Second, work with your healthcare provider to ensure that a Medicare-certified agency orders and provides home healthcare services.
Finally, read the fine print and understand any coverage limitations or restrictions that may apply. The Medicare-certified agency is well versed in the cover limitations and costs. Be sure to consult with them ahead of time.
Alternative options for home health care coverage
While Medicare provides coverage for many home health care services, alternative options may be available to better meet your needs. For example, private insurance plans may offer more comprehensive coverage for certain services. Medicaid is another route for low-income individuals.
Private Home Health Care Insurance Policies
Home health care insurance is typically a private insurance policy purchased ahead of time to assist Medicare in caring for someone receiving home health care. The policy covers activities of daily living in the home, such as bathing, feeding, transportation, and housekeeping. Like any insurance, these alternative options must be purchased before the health issues arise. Many insurance carriers offer a variety of these types of policies.
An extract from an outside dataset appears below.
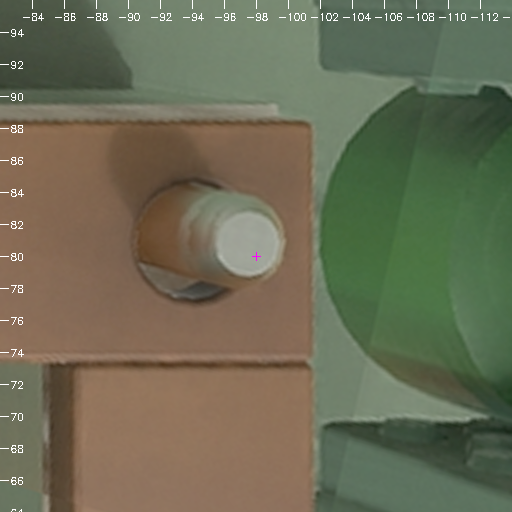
In addition, a variety of community-based programs and organizations offer support and assistance to seniors and individuals with disabilities. These programs may include meal delivery, transportation services, and assistance with daily living activities.
Home Health Agency Advance Beneficiary Notice of Noncoverage
When a certified home health agency believes that Medicare may not pay for some or all of a person’s home health care, it must give the person a written notice called an Advance Beneficiary Notice of Noncoverage (ABN). The ABN might occur, for example, if the home health agency thinks that Medicare will not pay for items or services because:
- The care is not considered medically reasonable and necessary.
- The care is only unskilled, a home health care aide, like help with bathing or dressing.
- The person is not homebound.
- The person does not need skilled care on an intermittent basis.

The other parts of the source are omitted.